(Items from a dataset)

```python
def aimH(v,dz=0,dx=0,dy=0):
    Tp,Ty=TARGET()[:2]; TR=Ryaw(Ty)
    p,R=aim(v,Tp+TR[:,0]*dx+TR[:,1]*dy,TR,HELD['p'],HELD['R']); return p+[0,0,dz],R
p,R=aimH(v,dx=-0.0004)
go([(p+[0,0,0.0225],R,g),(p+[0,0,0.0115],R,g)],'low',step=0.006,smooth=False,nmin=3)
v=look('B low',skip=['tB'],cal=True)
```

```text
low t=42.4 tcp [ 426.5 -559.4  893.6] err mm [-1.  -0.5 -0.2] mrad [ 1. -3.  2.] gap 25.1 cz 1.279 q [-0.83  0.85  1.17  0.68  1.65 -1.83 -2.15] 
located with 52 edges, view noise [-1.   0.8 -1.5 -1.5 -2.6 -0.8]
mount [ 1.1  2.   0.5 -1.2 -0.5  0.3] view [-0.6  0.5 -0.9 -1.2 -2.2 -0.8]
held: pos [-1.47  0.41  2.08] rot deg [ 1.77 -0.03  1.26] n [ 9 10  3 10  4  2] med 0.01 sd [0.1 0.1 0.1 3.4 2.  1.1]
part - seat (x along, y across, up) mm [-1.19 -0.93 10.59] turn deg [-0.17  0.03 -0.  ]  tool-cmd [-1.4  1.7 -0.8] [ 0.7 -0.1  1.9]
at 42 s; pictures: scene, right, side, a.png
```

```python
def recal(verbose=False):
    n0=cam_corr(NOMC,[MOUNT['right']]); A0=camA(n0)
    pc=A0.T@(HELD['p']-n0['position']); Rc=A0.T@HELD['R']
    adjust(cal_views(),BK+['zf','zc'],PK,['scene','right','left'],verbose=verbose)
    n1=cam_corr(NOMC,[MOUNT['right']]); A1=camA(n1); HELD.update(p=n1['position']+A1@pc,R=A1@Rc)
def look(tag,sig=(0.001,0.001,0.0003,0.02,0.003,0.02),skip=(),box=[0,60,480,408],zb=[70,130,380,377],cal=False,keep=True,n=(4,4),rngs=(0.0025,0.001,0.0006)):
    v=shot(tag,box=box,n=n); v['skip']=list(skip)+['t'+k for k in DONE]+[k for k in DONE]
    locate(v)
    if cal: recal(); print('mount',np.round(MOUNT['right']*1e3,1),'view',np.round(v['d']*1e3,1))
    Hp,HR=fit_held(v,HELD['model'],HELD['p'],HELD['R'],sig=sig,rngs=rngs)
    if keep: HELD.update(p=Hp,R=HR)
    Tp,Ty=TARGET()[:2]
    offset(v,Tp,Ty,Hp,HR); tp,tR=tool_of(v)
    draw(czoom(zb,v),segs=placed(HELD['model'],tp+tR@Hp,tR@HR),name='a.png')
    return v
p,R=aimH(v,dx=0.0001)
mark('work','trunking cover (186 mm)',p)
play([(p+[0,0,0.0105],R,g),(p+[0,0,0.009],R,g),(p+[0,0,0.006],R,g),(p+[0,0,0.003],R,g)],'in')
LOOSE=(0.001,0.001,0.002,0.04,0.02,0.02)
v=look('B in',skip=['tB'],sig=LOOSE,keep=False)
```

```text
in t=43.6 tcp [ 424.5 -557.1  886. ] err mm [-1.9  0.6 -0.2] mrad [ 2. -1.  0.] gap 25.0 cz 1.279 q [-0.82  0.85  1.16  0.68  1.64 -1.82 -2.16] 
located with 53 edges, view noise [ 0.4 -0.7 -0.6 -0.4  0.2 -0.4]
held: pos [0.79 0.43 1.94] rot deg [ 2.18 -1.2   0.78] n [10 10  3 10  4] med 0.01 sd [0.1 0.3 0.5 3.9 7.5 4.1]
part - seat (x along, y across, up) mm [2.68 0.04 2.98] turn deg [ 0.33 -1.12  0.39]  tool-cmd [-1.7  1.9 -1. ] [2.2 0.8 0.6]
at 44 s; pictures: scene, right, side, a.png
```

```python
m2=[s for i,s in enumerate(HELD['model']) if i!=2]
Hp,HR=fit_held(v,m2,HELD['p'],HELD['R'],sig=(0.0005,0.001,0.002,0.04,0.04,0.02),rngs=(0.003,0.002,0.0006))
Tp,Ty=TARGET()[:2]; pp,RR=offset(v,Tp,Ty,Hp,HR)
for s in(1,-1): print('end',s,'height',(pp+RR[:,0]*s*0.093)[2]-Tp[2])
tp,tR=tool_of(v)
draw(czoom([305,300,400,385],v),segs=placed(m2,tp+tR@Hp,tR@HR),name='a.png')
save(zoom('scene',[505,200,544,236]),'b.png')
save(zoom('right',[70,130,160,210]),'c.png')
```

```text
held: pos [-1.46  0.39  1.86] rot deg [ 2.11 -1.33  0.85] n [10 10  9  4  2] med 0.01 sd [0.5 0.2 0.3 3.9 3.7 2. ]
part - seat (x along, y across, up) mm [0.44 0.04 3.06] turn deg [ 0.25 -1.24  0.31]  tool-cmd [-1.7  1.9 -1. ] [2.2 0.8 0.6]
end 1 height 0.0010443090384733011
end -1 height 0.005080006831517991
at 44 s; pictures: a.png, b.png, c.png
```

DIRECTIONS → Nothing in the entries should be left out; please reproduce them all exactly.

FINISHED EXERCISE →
```python
def aimH(v,dz=0,dx=0,dy=0):
    Tp,Ty=TARGET()[:2]; TR=Ryaw(Ty)
    p,R=aim(v,Tp+TR[:,0]*dx+TR[:,1]*dy,TR,HELD['p'],HELD['R']); return p+[0,0,dz],R
p,R=aimH(v,dx=-0.0004)
go([(p+[0,0,0.0225],R,g),(p+[0,0,0.0115],R,g)],'low',step=0.006,smooth=False,nmin=3)
v=look('B low',skip=['tB'],cal=True)
```

```text
low t=42.4 tcp [ 426.5 -559.4  893.6] err mm [-1.  -0.5 -0.2] mrad [ 1. -3.  2.] gap 25.1 cz 1.279 q [-0.83  0.85  1.17  0.68  1.65 -1.83 -2.15] 
located with 52 edges, view noise [-1.   0.8 -1.5 -1.5 -2.6 -0.8]
mount [ 1.1  2.   0.5 -1.2 -0.5  0.3] view [-0.6  0.5 -0.9 -1.2 -2.2 -0.8]
held: pos [-1.47  0.41  2.08] rot deg [ 1.77 -0.03  1.26] n [ 9 10  3 10  4  2] med 0.01 sd [0.1 0.1 0.1 3.4 2.  1.1]
part - seat (x along, y across, up) mm [-1.19 -0.93 10.59] turn deg [-0.17  0.03 -0.  ]  tool-cmd [-1.4  1.7 -0.8] [ 0.7 -0.1  1.9]
at 42 s; pictures: scene, right, side, a.png
```

```python
def recal(verbose=False):
    n0=cam_corr(NOMC,[MOUNT['right']]); A0=camA(n0)
    pc=A0.T@(HELD['p']-n0['position']); Rc=A0.T@HELD['R']
    adjust(cal_views(),BK+['zf','zc'],PK,['scene','right','left'],verbose=verbose)
    n1=cam_corr(NOMC,[MOUNT['right']]); A1=camA(n1); HELD.update(p=n1['position']+A1@pc,R=A1@Rc)
def look(tag,sig=(0.001,0.001,0.0003,0.02,0.003,0.02),skip=(),box=[0,60,480,408],zb=[70,130,380,377],cal=False,keep=True,n=(4,4),rngs=(0.0025,0.001,0.0006)):
    v=shot(tag,box=box,n=n); v['skip']=list(skip)+['t'+k for k in DONE]+[k for k in DONE]
    locate(v)
    if cal: recal(); print('mount',np.round(MOUNT['right']*1e3,1),'view',np.round(v['d']*1e3,1))
    Hp,HR=fit_held(v,HELD['model'],HELD['p'],HELD['R'],sig=sig,rngs=rngs)
    if keep: HELD.update(p=Hp,R=HR)
    Tp,Ty=TARGET()[:2]
    offset(v,Tp,Ty,Hp,HR); tp,tR=tool_of(v)
    draw(czoom(zb,v),segs=placed(HELD['model'],tp+tR@Hp,tR@HR),name='a.png')
    return v
p,R=aimH(v,dx=0.0001)
mark('work','trunking cover (186 mm)',p)
play([(p+[0,0,0.0105],R,g),(p+[0,0,0.009],R,g),(p+[0,0,0.006],R,g),(p+[0,0,0.003],R,g)],'in')
LOOSE=(0.001,0.001,0.002,0.04,0.02,0.02)
v=look('B in',skip=['tB'],sig=LOOSE,keep=False)
```

```text
in t=43.6 tcp [ 424.5 -557.1  886. ] err mm [-1.9  0.6 -0.2] mrad [ 2. -1.  0.] gap 25.0 cz 1.279 q [-0.82  0.85  1.16  0.68  1.64 -1.82 -2.16] 
located with 53 edges, view noise [ 0.4 -0.7 -0.6 -0.4  0.2 -0.4]
held: pos [0.79 0.43 1.94] rot deg [ 2.18 -1.2   0.78] n [10 10  3 10  4] med 0.01 sd [0.1 0.3 0.5 3.9 7.5 4.1]
part - seat (x along, y across, up) mm [2.68 0.04 2.98] turn deg [ 0.33 -1.12  0.39]  tool-cmd [-1.7  1.9 -1. ] [2.2 0.8 0.6]
at 44 s; pictures: scene, right, side, a.png
```

```python
m2=[s for i,s in enumerate(HELD['model']) if i!=2]
Hp,HR=fit_held(v,m2,HELD['p'],HELD['R'],sig=(0.0005,0.001,0.002,0.04,0.04,0.02),rngs=(0.003,0.002,0.0006))
Tp,Ty=TARGET()[:2]; pp,RR=offset(v,Tp,Ty,Hp,HR)
for s in(1,-1): print('end',s,'height',(pp+RR[:,0]*s*0.093)[2]-Tp[2])
tp,tR=tool_of(v)
draw(czoom([305,300,400,385],v),segs=placed(m2,tp+tR@Hp,tR@HR),name='a.png')
save(zoom('scene',[505,200,544,236]),'b.png')
save(zoom('right',[70,130,160,210]),'c.png')
```

```text
held: pos [-1.46  0.39  1.86] rot deg [ 2.11 -1.33  0.85] n [10 10  9  4  2] med 0.01 sd [0.5 0.2 0.3 3.9 3.7 2. ]
part - seat (x along, y across, up) mm [0.44 0.04 3.06] turn deg [ 0.25 -1.24  0.31]  tool-cmd [-1.7  1.9 -1. ] [2.2 0.8 0.6]
end 1 height 0.0010443090384733011
end -1 height 0.005080006831517991
at 44 s; pictures: a.png, b.png, c.png
```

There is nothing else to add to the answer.